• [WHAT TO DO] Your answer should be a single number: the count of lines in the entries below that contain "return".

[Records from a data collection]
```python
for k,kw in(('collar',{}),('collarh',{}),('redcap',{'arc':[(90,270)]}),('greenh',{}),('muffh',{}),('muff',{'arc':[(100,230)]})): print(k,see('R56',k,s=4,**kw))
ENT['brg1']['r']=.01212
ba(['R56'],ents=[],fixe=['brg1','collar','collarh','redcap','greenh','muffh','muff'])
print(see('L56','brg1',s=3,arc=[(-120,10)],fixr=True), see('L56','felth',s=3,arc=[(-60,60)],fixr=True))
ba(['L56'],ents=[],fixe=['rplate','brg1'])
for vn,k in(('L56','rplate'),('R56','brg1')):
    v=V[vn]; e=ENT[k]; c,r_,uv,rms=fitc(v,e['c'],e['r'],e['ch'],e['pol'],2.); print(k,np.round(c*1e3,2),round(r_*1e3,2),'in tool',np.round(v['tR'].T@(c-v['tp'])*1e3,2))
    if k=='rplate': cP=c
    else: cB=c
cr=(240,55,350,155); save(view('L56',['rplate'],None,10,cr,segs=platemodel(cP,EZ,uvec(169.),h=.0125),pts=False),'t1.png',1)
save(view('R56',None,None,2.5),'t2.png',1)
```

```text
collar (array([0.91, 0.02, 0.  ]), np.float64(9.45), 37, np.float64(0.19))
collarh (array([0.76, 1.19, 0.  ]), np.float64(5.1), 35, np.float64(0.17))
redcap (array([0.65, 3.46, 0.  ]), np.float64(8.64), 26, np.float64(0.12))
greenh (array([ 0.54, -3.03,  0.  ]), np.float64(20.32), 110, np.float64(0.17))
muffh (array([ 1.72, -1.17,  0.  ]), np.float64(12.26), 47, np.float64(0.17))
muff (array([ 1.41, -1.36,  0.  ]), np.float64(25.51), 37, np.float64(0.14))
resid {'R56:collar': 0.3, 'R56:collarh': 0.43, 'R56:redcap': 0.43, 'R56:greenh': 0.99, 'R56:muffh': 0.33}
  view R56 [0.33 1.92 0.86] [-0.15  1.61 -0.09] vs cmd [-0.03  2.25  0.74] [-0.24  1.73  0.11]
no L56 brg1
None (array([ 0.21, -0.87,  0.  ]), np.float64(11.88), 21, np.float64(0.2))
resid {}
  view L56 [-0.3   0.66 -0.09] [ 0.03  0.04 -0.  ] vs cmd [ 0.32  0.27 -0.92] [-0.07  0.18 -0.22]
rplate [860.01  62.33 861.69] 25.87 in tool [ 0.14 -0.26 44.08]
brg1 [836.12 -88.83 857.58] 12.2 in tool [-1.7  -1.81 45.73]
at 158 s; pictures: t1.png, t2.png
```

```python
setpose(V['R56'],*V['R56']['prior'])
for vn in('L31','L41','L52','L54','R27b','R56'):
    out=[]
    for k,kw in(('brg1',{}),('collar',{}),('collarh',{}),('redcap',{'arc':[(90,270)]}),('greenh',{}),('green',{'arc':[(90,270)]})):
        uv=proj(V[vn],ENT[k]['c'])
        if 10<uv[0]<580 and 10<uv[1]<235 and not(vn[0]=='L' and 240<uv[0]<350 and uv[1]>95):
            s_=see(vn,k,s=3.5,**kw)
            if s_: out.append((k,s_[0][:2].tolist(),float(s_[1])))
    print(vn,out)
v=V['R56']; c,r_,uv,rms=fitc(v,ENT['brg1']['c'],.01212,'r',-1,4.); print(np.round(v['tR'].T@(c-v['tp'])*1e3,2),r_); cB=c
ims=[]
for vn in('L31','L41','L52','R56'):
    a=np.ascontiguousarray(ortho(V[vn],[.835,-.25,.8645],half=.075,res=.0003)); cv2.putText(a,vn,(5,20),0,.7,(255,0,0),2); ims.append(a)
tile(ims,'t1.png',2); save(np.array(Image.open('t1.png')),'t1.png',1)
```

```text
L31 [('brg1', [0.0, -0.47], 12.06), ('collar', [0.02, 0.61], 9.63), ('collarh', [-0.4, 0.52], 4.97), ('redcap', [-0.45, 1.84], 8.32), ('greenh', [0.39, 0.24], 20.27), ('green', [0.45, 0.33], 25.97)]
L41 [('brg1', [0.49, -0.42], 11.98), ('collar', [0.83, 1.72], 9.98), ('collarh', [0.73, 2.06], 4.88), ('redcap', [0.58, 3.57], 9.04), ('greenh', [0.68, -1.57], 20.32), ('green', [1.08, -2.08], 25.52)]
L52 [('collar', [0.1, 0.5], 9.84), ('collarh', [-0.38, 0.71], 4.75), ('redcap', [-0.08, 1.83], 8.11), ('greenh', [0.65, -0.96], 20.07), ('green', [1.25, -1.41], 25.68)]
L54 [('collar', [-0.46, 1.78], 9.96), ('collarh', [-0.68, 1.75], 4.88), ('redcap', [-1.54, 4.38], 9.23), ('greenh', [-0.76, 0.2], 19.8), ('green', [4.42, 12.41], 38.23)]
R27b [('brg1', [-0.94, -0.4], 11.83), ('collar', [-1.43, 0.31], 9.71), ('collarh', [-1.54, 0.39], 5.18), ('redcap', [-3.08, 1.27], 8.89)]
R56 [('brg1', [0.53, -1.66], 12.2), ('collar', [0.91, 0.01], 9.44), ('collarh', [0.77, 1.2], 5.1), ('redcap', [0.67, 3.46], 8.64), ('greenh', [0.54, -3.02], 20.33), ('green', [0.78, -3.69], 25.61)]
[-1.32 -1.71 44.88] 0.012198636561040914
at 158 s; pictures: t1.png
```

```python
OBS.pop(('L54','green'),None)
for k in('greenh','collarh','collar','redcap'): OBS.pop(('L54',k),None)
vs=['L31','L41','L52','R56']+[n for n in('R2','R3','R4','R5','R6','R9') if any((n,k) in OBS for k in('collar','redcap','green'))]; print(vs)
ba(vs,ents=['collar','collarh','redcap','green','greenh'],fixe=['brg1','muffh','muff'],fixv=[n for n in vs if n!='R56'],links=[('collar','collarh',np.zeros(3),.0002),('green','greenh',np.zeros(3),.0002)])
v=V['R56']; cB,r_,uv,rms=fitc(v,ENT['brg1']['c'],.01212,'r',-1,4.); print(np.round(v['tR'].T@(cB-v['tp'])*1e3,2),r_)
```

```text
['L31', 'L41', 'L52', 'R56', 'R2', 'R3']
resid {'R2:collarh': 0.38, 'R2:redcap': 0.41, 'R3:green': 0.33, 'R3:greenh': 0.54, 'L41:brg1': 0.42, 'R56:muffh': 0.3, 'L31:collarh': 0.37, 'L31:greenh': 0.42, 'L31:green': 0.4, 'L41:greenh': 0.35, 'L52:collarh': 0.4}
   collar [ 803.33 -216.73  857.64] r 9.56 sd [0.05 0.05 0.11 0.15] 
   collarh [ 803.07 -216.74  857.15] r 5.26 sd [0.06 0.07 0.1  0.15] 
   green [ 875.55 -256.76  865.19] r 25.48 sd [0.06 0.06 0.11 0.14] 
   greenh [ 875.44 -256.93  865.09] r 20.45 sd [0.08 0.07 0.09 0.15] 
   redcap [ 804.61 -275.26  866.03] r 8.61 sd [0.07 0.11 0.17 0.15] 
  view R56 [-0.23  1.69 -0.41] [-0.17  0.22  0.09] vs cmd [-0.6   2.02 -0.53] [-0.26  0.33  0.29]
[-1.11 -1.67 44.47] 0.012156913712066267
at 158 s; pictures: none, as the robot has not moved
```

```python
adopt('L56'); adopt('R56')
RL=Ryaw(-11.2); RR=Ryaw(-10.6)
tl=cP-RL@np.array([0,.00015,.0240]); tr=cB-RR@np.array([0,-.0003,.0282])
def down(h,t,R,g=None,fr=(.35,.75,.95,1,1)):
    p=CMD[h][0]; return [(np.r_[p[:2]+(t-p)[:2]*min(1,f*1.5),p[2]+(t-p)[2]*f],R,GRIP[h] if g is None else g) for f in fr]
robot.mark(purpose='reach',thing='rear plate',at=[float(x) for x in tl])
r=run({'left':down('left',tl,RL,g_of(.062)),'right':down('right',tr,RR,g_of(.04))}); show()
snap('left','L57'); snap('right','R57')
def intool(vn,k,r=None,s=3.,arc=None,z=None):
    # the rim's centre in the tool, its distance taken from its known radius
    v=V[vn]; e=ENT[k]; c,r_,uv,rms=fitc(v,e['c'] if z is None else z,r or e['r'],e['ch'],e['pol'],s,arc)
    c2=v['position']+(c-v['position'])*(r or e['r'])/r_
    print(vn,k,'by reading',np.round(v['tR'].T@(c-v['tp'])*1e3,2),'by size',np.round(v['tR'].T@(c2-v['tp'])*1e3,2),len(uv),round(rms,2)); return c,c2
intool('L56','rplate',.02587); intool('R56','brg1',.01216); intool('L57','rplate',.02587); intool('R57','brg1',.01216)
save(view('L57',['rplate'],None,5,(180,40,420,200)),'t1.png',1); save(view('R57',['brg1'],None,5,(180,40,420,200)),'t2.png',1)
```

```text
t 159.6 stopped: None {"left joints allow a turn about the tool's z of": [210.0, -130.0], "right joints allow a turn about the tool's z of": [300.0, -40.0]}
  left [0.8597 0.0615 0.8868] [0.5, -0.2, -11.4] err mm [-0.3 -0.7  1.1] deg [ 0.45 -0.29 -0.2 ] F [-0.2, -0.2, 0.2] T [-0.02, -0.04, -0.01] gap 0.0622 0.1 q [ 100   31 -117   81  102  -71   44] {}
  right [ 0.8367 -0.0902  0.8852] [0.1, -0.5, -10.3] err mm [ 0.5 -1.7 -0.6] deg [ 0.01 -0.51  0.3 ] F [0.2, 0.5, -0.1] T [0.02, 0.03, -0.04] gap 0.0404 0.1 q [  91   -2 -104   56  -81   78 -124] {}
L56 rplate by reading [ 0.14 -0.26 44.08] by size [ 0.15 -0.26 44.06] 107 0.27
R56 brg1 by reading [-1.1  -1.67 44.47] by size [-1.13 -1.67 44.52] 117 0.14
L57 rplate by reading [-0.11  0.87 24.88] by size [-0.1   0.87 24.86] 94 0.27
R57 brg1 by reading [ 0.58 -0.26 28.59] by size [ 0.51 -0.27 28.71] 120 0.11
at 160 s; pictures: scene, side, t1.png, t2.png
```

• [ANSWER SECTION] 2